First, in Mail, delete all the Drafts for that email account. Then, to prevent this in the future, go to the preferences for that account in Mail and change the Mailbox Behavior for Drafts to "On My Mac".
Quit Mail.
Then, use OmniDiskSweeper, free download from the highly reputable OmniGroup, https://www.omnigroup.com/more
After you open from the Finder though. Quit and open it again using Terminal so that it will have permission to look inside hidden folders.
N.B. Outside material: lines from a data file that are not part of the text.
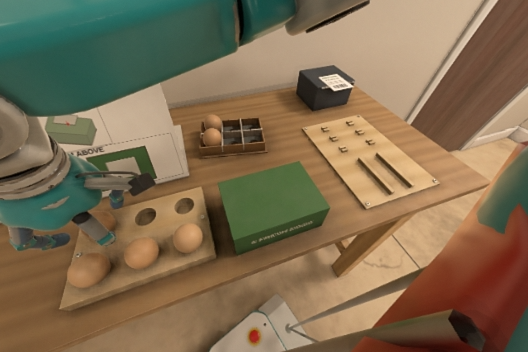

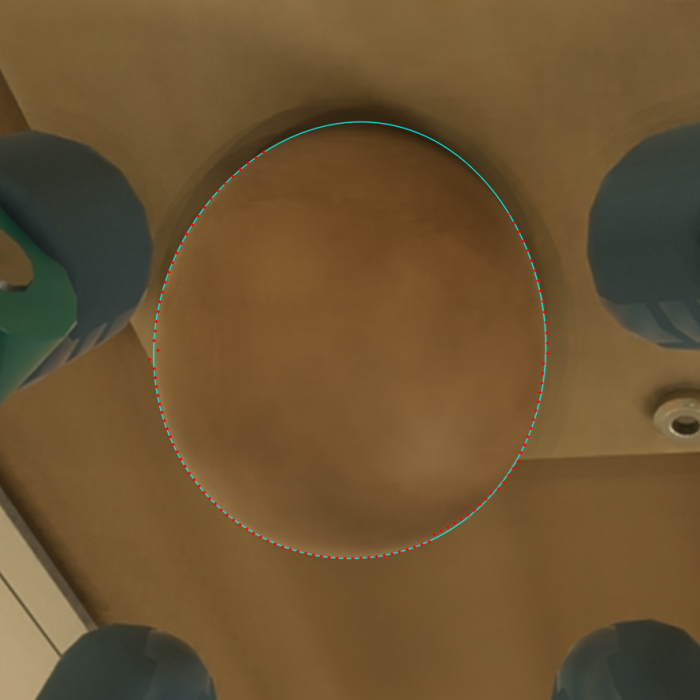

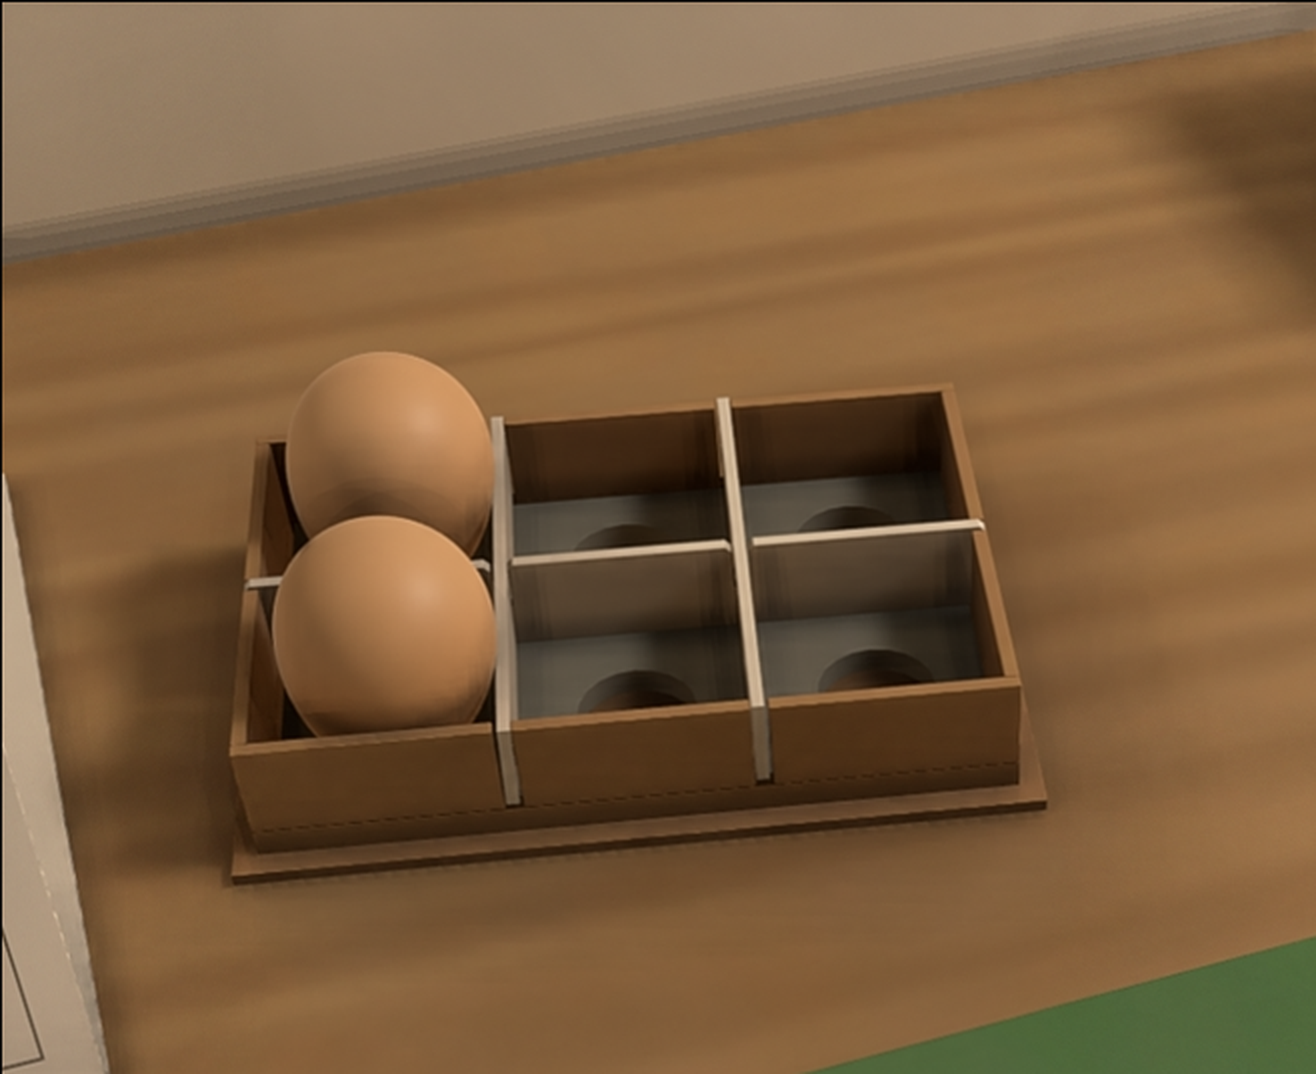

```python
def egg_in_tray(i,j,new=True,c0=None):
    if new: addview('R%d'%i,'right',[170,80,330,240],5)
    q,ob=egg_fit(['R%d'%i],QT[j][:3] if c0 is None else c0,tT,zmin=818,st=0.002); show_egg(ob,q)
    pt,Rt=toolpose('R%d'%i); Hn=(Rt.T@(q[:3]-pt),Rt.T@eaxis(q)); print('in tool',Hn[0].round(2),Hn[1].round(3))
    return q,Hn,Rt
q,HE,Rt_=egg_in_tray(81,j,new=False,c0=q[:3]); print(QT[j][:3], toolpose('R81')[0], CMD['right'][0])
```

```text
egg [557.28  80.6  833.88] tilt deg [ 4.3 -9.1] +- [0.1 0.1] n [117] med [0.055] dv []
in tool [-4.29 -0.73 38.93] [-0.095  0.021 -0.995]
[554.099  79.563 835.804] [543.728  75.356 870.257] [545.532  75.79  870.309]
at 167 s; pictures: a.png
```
In Terminal and type:
sudo /Applications/OmniDiskSweeper.app/Contents/MacOS/OmniDiskSweeper
Then in OmniDiskSweeper, select the drive and click "Sweep"
After the sweep, I was able to drill down through the biggest folders along this path:
[user]/Library/Mail/V5/B83...(long code)/[Gmail].mbox/Drafts.mbox/4D3......(long code)/Data/
Inside that "Data" folder is a set of folders named with a single numeral (e.g., "0"). I think there were nine or ten. And within them, there was 250gb worth of coded files ending in ".emlx" scattered deeply through uncountable more single numeral folders.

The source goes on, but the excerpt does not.